At the other end of the city, upscale Mahjongg Bistro de Chine is not the first place you’d expect to find Can-Chi cooking. But for the Mah family, which also owns Le Piment Rouge and launched Mahjongg in 2006 in the Ruby Foo complex – the Décarie Blvd. location where the original Ruby Foo’s restaurant once stood – keeping a few Cantonese-Canadian dishes was an important nod to cultural heritage. “It’s a part of history that should be captured; it’s about the immigrant struggle,” Hazel Mah points out. “And it’s a type of cooking that is almost totally disappearing now.”

The menu’s page of Cantonese dishes – popular from the ’40s through the ’70s, originally designed for a North American crowd – is in part an homage to Ruby Foo herself, widely considered to be the first Chinese businesswoman in North America, who opened her inaugural restaurant in Boston in 1927, starting a franchise that catered to a non-Chinese clientele.

For many years, Montreal’s Ruby Foo’s – started by the Shapiro family in 1945, and later run by another Jewish Montreal family, the Leopolds – was a jewel in the crown of the local dining scene. It seated more than 1,000, had cigarette girls, a rolling roast beef trolley, and a doorman who expected 10 bucks to let you in (no small amount in the ’60s).

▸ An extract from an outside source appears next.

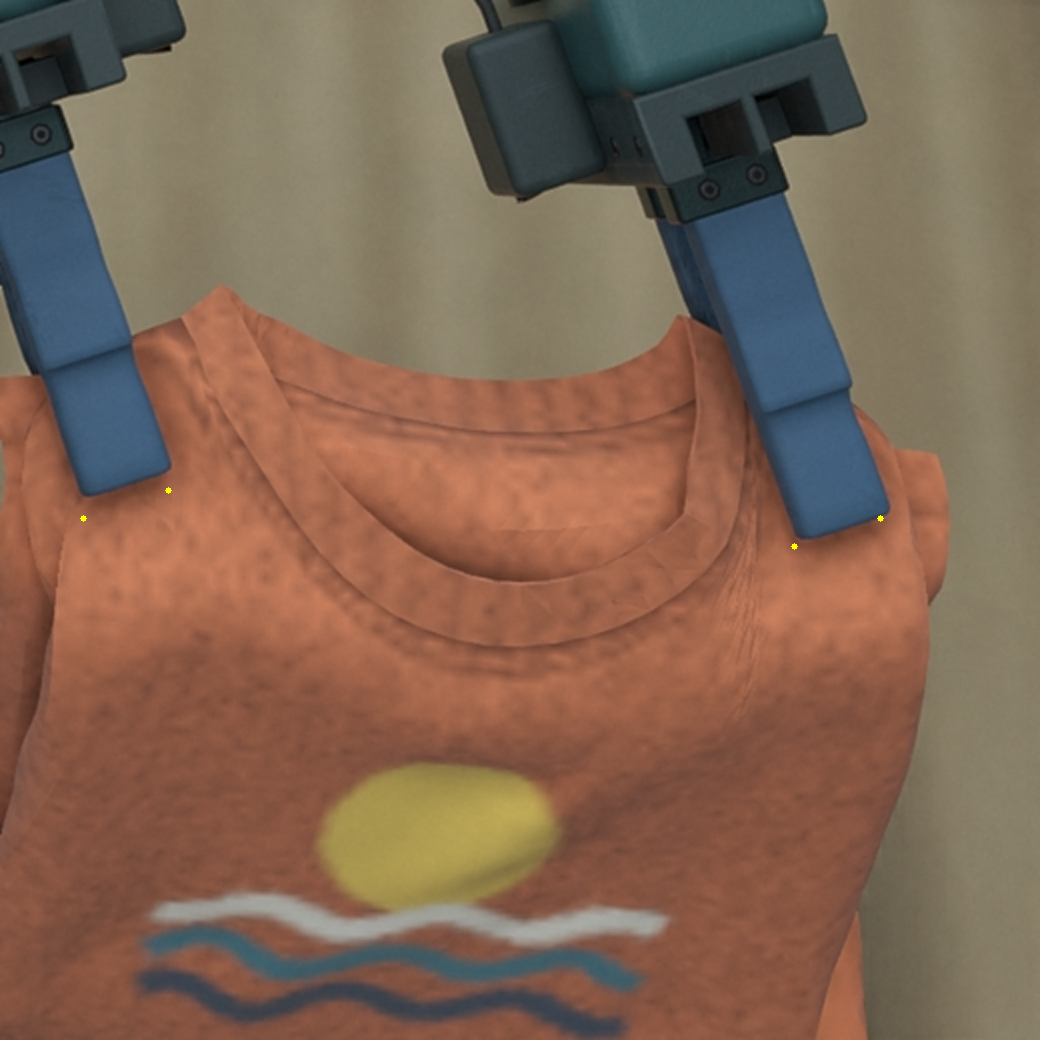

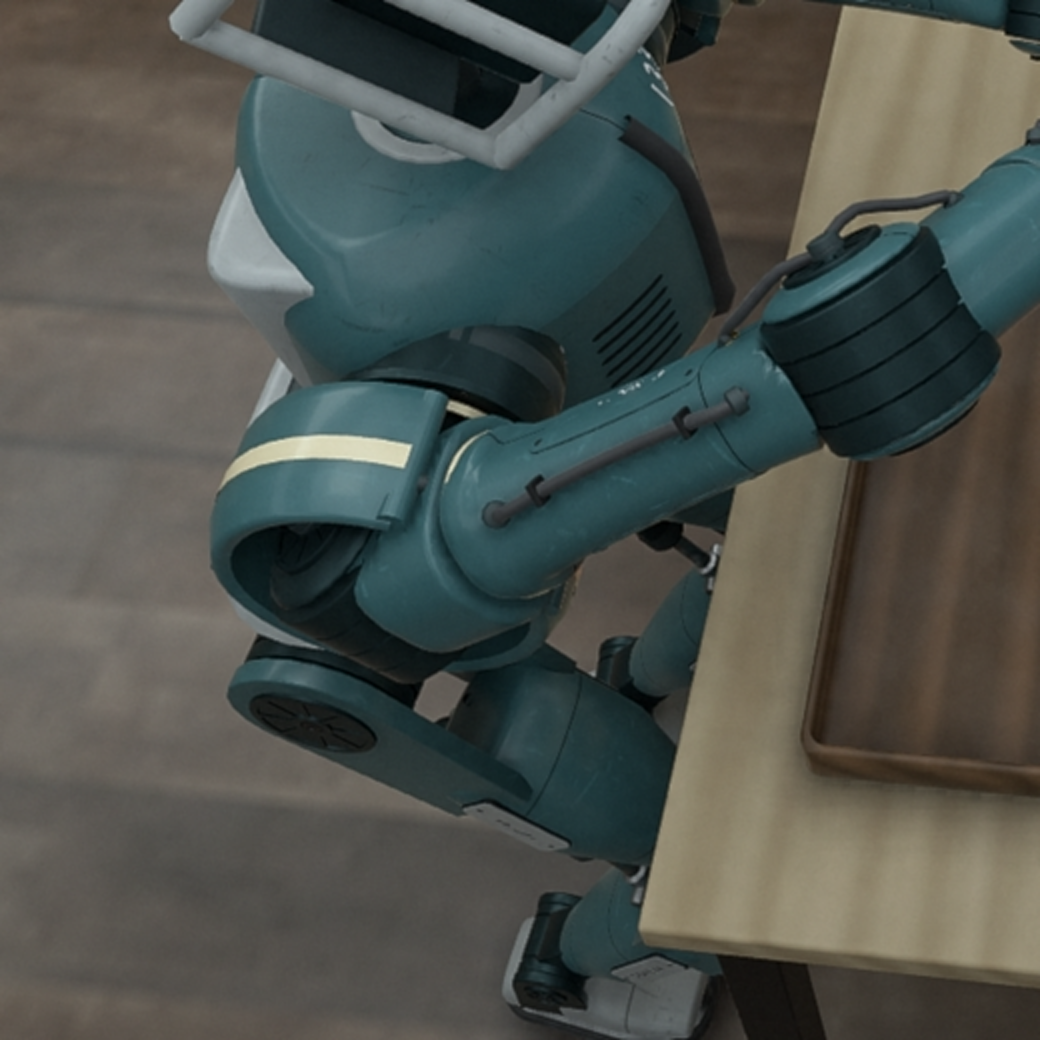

Mahjongg’s retro dishes include items like the Pu Pu platter, an assortment of little treasures: honey garlic spareribs, fried won tons, butterflied fantail shrimp and egg rolls that can be singed on the open flame in the centre of the dish. Other classics of Montreal’s vintage Chinese scene include pineapple chicken (the poultry is not deep-fried as it is in some versions, and the crimson sauce here gets its colour from ketchup), beef steak kew (filet mignon, bell peppers, onion and soy bean sauce) and shrimp with lobster sauce (a local creation; in traditional southern Chinese cooking, you wouldn’t find black beans with seafood).

There’s also a personal connection to Canadian-Chinese cuisine, says Clarence Mah (Hazel’s son), noting that his great-grandfather operated the Star Café in small-town Saskatchewan. Most western Canadian towns, even whistle stops in the Prairies, historically had a lone ambassador of the Orient – and these Canadian-Chinese cafés were the country’s first ethnic restaurants. “They served burgers, grilled cheese and french fries along with what people perceived to be Chinese food at that time,” Mah says. “There was soy sauce in the burgers, and hoisin on the steaks.”

Many Canadian-Chinese food emporiums have closed in the last decade. The curious or the nostalgic can still get a taste of Chinese Montreal history at restaurants including Mahjongg Bistro de Chine (7655 Décarie Blvd., 514-735-8868,, Nouveau King Wah (8339 St. Denis St., 514-384-3890) and Yangtze (4645 Van Horne Ave., 514-733-7171).